4) Has "print & cut" functionality. You can create a design with a printed pattern. Send it to your normal printer, which will add in registration marks to the design, so that you can properly place and cut out the design on the Silhouette! To me, that kind of removes the whole concept of additional "sketch pen" functionality....??
5). One HUGE shocker was that the replacement mat for this is almost double what the Cricut is!? I think the idea was to gain revenue, BUT, I see this FAR surpassing Cricut and other brands both for the versatility AND being more cost effective to own-gaining money on uploaded/contributed designs of their library. The replacement mat (I almost immediately needed) is like $9 for one, and they're VERY "flimsy" compared to the Cricut, of which you can buy two new mini-mats for around $11. With some research, I've discovered that you can use the slightly larger (1/2" overall) Cricut mat, you simply need to apply tape over the outer 1/4" adhesive on each edge so that the Silhouette's rollers don't get sticky (place it over the top of your Silhouette mat with the green protective sheet in place for proper application). You also need to adjust for a slightly thicker media, since the mats are thicker (thus less likely for "cut-through"). I've also seen many "mat refurbishing kits" that consist of adhesive remover (nail polish remover/acetone) and spray cans of repositionable adhesive. You mask off the non-sticky area of your 'naked' mat so that the adhesive only gets applied to the right area.
6) I didn't purchase the additional tool kit. Have used an old credit card as a squeegee, have tweezers, pins, etc. and have been able to utilize other objects. I'm a bit disappointed the tool kit (or even a cheap version) isn't included since it would definitely help, particularly when trying to create projects using normal printer and scrapbooking paper due to the amount of curl.

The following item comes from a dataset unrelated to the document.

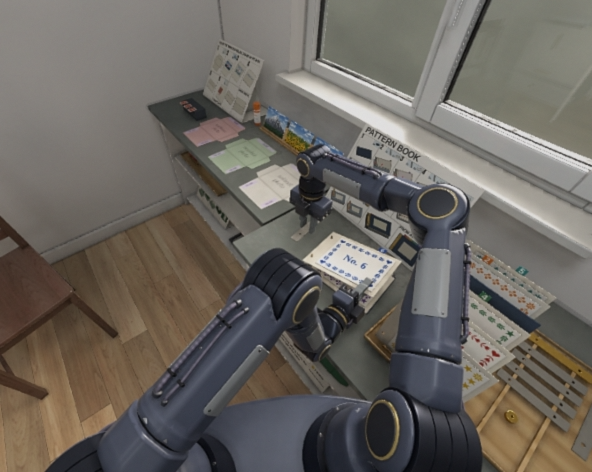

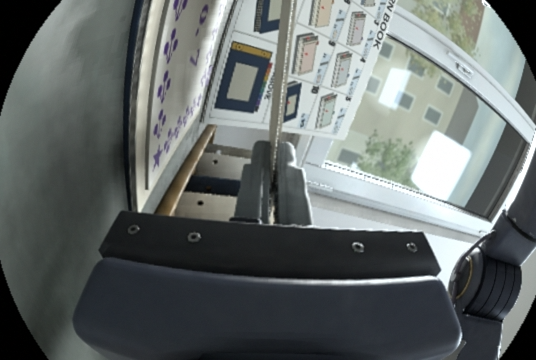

Overall, I am constantly seeing new possibilities for developing another new "hobby/craft" and this machine makes it so much easier and more affordable!!
on April 12, 2014
I'm gonna get right to the point here and say I'm a bit disappointed with this thing though as I learned how to use it properly, it could come in handy. Here are several things I learned:
1) The cutting mat was supper sticky. I wasted a lot of paper at first because the design would ripped when I tried to pull it out of the mat.
- Solution: Use a piece of cloth (a shirt, a towel, etc.) to wipe the mat until it no longer so sticky. The fabric lint will stick to the mat, making it less sticky. Over time, when the mat is no longer sticky enough, just clean it with baby cleanser
2) The software is not lined up very well with the machine itself.
- Solution: Ignore the guideline on the left hand side of the mat and line up the paper with the right edge of the mat instead.
3) Machine can't cut small detail.
- Solution: Slow down the cutting speed with the software
4) Paper is way too thick.
- Solution: There's an option to "double-cut" in the software
on December 16, 2014
I purchased this during a sale for only $80 which was alot better than dropping $200 on something I probably wouldn't use that much. I love that with the software you can add in your own designs. It doesn't come with any accessories but the mat and cutter. Which kinda sucks because if you didn't buy any vinyl ahead of time you couldn't use it. I used with heat vinyl transfer for baby onesies. I made some designs myself and got some of the others online. Pretty easy machine to work with. The hardest part for me was getting the design ironed on the fabric.
on March 3, 2015
I bought a "Very Good Used Condition" machine from the Amazon Warehouse. The machine was completely ruined. The blade was jammed. The blade size changer knob was covered in wax. The cutting mat was completely unusable and covered in vinyl backing, see pic. The actual unit was gouged and clearly broken. Shame on Silhouette for not checking their returns before vending them back into the Amazon system. This was a huge waste of time, energy and frustration. It makes me question the business ethics of Silhouette.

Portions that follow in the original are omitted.